Of course, as Dr. Amy Franklin (Hamilton) reminds everyone, it’s not like they can just go find another of Kong’s type, seeing as how he’s a one-of-a-kind species, a fact that remains true for all of three minutes since the very next scene features a globe-trotting adventurer (Brian Kerwin) stumbling upon a female Kong. I believe the exact species name here would be “convenient as fuck plot device.” But as silly as that contrivance is, it’s hard to get too mad at it, seeing as how it sets up one of the more amusing predicaments in any of these movies: see, none of the scientists stopped to consider just what it might do if Kong were to be around a female, so they’re ill-prepared when he just can’t take it anymore and breaks free. That’s right—this is a movie where Kong refuses to be held in captivity just because he’s horny.

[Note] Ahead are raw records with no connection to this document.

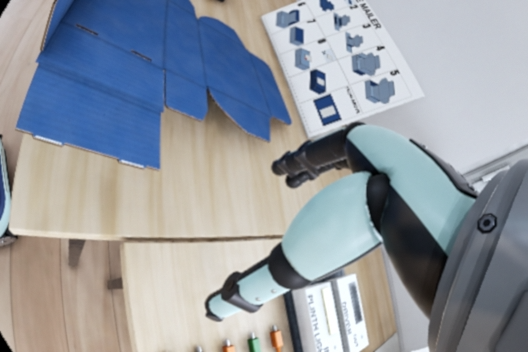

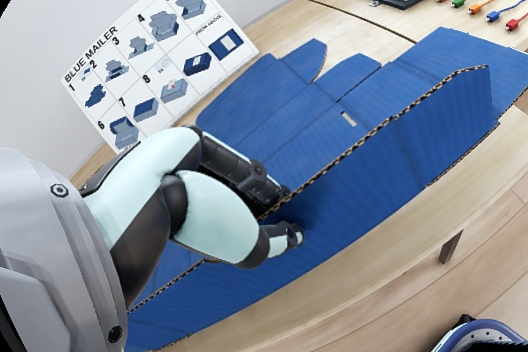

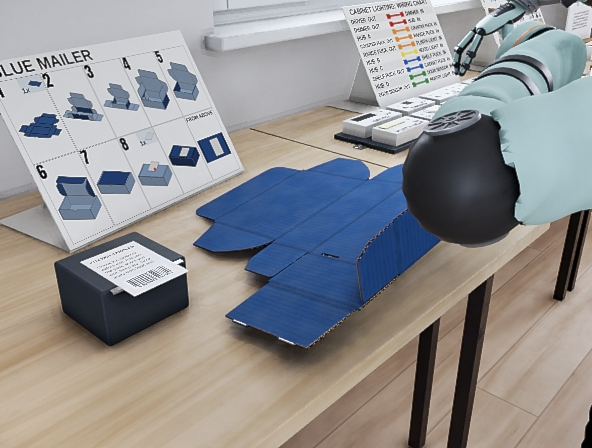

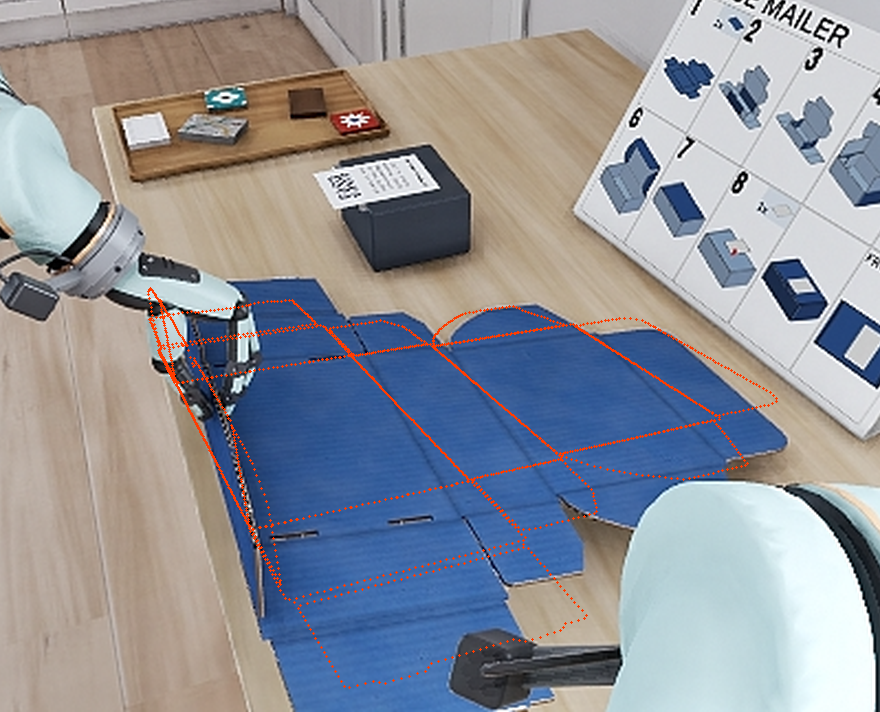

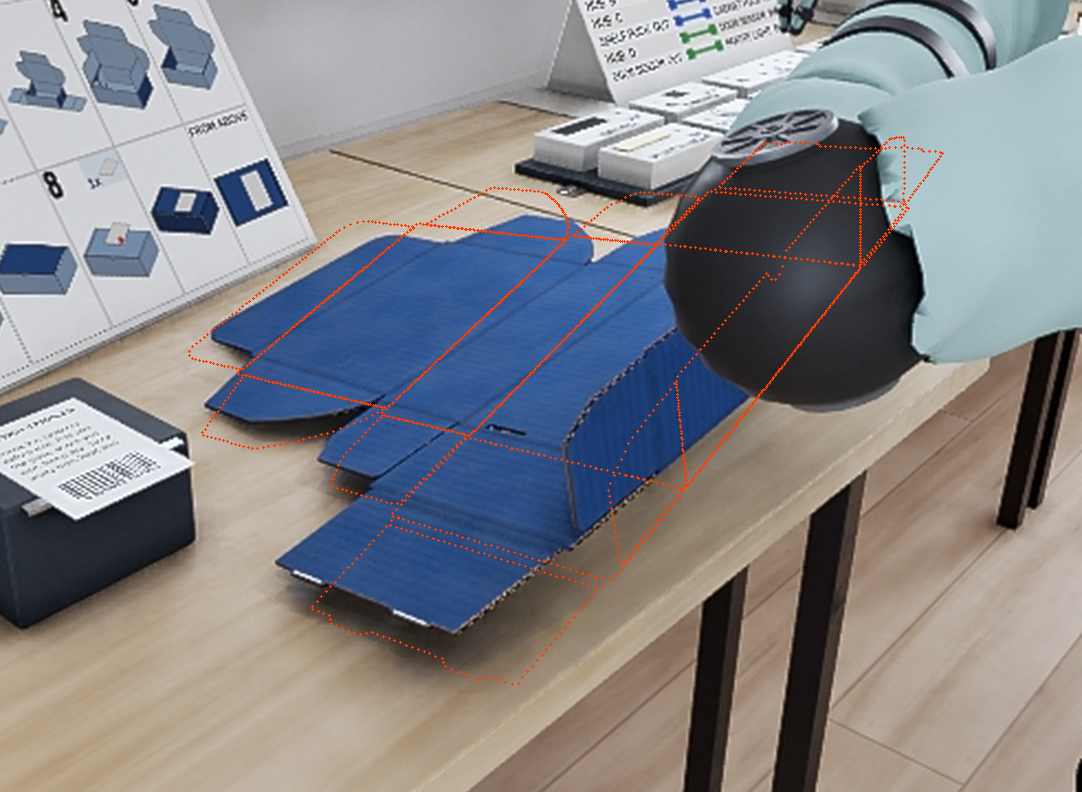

Unfortunately, I think that might be the very best thing I can say about it since King Kong Lives never quite lives up to the wildness of that premise. It is, however, about as hokey as you might expect, which is both somewhat charming and slightly disappointing. There’s definitely an air of “they waited ten years to do this?” floating about, as the splendor and majesty of Guillermin’s first film is all but lost here. Where that film felt like a sweeping, epic update that spanned the likes of a hidden, prehistoric island to the grand vistas of New York City, this is a small-scale romp through rural Georgia.

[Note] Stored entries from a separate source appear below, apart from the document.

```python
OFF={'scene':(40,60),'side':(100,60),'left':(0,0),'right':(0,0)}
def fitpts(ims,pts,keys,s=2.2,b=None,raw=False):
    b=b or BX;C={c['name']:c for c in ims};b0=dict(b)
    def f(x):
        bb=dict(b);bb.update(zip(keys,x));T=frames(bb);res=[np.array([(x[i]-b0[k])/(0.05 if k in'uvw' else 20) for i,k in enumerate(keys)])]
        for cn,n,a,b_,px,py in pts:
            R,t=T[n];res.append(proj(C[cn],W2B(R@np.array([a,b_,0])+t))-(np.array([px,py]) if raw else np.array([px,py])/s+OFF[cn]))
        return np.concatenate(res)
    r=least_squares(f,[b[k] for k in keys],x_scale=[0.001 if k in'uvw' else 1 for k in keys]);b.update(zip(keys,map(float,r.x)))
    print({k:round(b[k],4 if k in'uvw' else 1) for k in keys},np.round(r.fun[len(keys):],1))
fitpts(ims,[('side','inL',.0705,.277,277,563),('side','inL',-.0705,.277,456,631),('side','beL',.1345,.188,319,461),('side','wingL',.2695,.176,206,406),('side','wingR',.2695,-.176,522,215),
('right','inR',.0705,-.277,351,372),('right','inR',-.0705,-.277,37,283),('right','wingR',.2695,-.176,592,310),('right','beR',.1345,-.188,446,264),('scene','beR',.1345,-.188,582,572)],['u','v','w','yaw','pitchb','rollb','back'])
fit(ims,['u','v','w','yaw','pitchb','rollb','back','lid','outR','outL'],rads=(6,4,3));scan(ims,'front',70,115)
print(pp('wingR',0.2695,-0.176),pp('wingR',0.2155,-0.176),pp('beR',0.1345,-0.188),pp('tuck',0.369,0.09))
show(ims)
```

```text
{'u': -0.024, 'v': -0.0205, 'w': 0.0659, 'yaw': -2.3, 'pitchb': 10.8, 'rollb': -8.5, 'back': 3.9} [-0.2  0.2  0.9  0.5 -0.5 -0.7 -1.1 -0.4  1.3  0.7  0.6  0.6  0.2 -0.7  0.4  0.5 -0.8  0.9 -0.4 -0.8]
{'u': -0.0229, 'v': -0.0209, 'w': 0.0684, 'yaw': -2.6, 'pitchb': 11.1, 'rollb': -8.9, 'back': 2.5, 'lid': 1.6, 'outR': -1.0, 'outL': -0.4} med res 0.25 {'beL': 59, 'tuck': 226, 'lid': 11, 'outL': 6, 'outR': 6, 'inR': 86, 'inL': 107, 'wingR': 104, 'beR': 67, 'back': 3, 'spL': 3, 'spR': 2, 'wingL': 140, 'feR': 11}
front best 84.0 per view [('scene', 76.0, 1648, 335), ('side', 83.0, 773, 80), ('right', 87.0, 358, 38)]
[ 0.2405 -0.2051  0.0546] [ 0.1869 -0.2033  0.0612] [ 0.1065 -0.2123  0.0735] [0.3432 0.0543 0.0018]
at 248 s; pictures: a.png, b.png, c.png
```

To be fair, the change is setting does give Kong ample opportunity to crush a bunch of rednecks and the army goons trying to hunt him down, so it’s not all bad. It also helps that Rambaldi returned to help craft what is arguably an even more impressive Kong this time around, but even that barely compensates for just how dull King Kong Lives is. For a film that’s initially centered on giving Kong a pulse, it rarely finds one itself outside of these brief moments of schlocky carnage.